Sous les arcades du cloître de Condom, la 56ᵉ édition des Nuits Musicales en Armagnac s’est achevée samedi soir sur une note à la fois pétillante et émouvante : Les Noces de Figaro de Mozart, interprétées par la Compagnie des Chants de Garonne. Une soirée qui a confirmé la diversité et la vitalité d’un festival où se sont croisés, ces dernières semaines, orchestre symphonique, jazz vocal, récital baroque et création lyrique.

« Tous les concerts complets cette année »
En ouverture de la soirée, Philippe Estèphe, baryton et directeur artistique des Nuits Musicales, a tenu à remercier le public pour son enthousiasme :
« Merci à tous, spectateurs, bénévoles, partenaires, Région, Département et municipalité de Condom. Grâce à vous, nous faisons venir ici des artistes que l’on ne voit habituellement que dans les métropoles. »
Il a aussi donné rendez-vous pour l’édition 2026, avant de rappeler la convention qui lie le festival à la Compagnie des Cadets et à la ville, et de convier le public au verre de l’amitié offert par Plaimont Producteurs à l’issue du spectacle.

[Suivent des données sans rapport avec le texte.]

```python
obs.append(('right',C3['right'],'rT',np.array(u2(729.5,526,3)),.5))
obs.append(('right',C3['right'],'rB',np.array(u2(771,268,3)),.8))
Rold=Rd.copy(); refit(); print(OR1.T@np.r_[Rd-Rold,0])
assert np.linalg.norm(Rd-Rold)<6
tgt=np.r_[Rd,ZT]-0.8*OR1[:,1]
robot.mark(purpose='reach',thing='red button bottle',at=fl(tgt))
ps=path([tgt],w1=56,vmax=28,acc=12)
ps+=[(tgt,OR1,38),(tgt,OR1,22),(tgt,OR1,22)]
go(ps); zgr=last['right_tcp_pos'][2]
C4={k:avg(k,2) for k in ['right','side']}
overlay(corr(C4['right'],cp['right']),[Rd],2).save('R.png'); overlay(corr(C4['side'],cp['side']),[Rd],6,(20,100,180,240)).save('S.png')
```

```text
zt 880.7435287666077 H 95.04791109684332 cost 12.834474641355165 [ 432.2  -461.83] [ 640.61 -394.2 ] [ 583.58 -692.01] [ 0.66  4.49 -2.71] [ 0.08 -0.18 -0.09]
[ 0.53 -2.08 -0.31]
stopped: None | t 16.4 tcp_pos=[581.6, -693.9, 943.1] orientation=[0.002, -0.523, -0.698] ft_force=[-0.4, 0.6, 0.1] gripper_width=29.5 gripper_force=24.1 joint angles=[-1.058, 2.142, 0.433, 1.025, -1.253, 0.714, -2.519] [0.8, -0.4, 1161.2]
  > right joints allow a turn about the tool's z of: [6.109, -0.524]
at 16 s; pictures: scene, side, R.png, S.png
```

Une version moderne et enlevée
Créée en 1786 sur un livret de Lorenzo da Ponte, Les Noces de Figaro restent l’un des opéras les plus emblématiques du répertoire. Emmanuel Gardeil, directeur artistique des Chants de Garonne, en signe une mise en scène contemporaine, épurée et pleine de fantaisie : décor minimaliste, costumes d’aujourd’hui — une Susanna en jean et t-shirt, un Chérubin en sweat à capuche et casquette, smartphone en main — et accompagnement unique au piano par Émilie Véronèse.
Ce parti-pris, fidèle à la philosophie de la compagnie, privilégie le jeu d’acteur et l’énergie dramatique. L’intrigue, transposée dans un univers de coulisses de théâtre, révèle une Comtesse cantatrice délaissée par un Comte chef d’orchestre capricieux, tenté par la maquilleuse Susanna, sur le point d’épouser Figaro, régisseur… Un Chérubin stagiaire erre entre deux quiproquos, cherchant un sens à ses premiers émois amoureux.

Un plateau équilibré et généreux
La distribution mêle jeunes espoirs et voix confirmées : Julien Véronèse (Figaro), Maria Zopounidis (Susanna), Charlotte Despaux (La Comtesse Almaviva), Maxime Cohen (Il Conte), Cécile Piovan (Chérubin), Elizabeth Ghaly (Marcellina), Arthur Pérot (Basilio/Don Curzio), Baptiste Bouvier (Bartolo) et Aleyna Alonso (Barbarina). Le Chœur des Chants de Garonne complétait cette belle équipe.
Pendant deux heures trente menées tambour battant, le spectacle alterne légèreté et intensité émotionnelle. Les éclats comiques du livret se mêlent à une certaine gravité, notamment dans la peinture des rapports de pouvoir et de désir .
Une “folle journée” qui passe trop vite
Le public, conquis, a salué une interprétation où la précision du jeu vocal rivalisait avec la vivacité scénique. De l’horlogerie dramatique héritée de Beaumarchais à la tendresse mozartienne, la “folle journée” a filé à toute allure, jusqu’au pardon final.
Ainsi s’est refermée une édition 2025 qui aura tenu toutes ses promesses, prouvant que les plus beaux sites historiques du Gers demeurent des lieux magiques pour faire vibrer la musique vivante, des chefs-d’œuvre du répertoire aux créations les plus audacieuses.